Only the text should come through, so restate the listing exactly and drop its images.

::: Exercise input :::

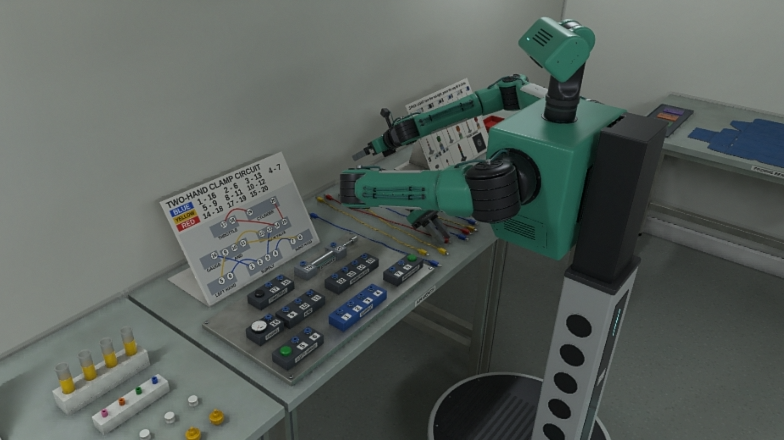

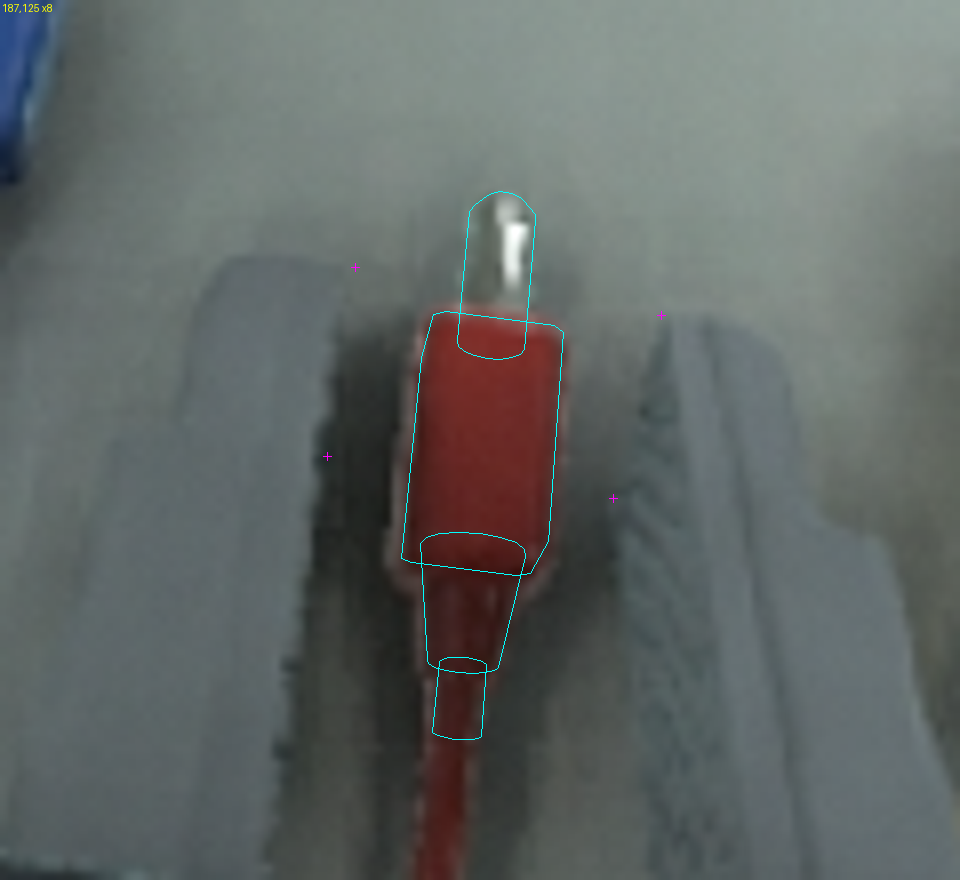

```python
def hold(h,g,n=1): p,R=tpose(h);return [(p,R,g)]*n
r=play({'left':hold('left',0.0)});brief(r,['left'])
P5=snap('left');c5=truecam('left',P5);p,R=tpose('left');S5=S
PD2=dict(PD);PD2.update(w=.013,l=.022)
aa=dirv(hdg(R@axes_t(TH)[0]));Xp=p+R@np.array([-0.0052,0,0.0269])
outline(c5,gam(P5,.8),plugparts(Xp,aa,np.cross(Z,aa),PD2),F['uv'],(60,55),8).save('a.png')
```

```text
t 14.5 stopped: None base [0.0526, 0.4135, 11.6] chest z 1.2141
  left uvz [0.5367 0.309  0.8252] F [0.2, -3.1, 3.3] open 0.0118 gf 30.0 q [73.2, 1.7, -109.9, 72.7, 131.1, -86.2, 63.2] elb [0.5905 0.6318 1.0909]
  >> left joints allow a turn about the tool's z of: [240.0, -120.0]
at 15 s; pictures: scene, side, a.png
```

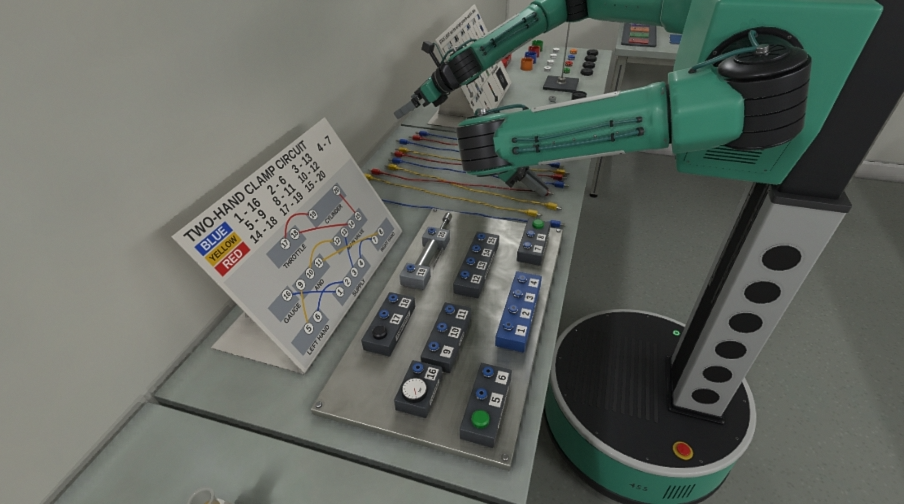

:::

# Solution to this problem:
```python
def hold(h,g,n=1): p,R=tpose(h);return [(p,R,g)]*n
r=play({'left':hold('left',0.0)});brief(r,['left'])
P5=snap('left');c5=truecam('left',P5);p,R=tpose('left');S5=S
PD2=dict(PD);PD2.update(w=.013,l=.022)
aa=dirv(hdg(R@axes_t(TH)[0]));Xp=p+R@np.array([-0.0052,0,0.0269])
outline(c5,gam(P5,.8),plugparts(Xp,aa,np.cross(Z,aa),PD2),F['uv'],(60,55),8).save('a.png')
```

```text
t 14.5 stopped: None base [0.0526, 0.4135, 11.6] chest z 1.2141
  left uvz [0.5367 0.309  0.8252] F [0.2, -3.1, 3.3] open 0.0118 gf 30.0 q [73.2, 1.7, -109.9, 72.7, 131.1, -86.2, 63.2] elb [0.5905 0.6318 1.0909]
  >> left joints allow a turn about the tool's z of: [240.0, -120.0]
at 15 s; pictures: scene, side, a.png
```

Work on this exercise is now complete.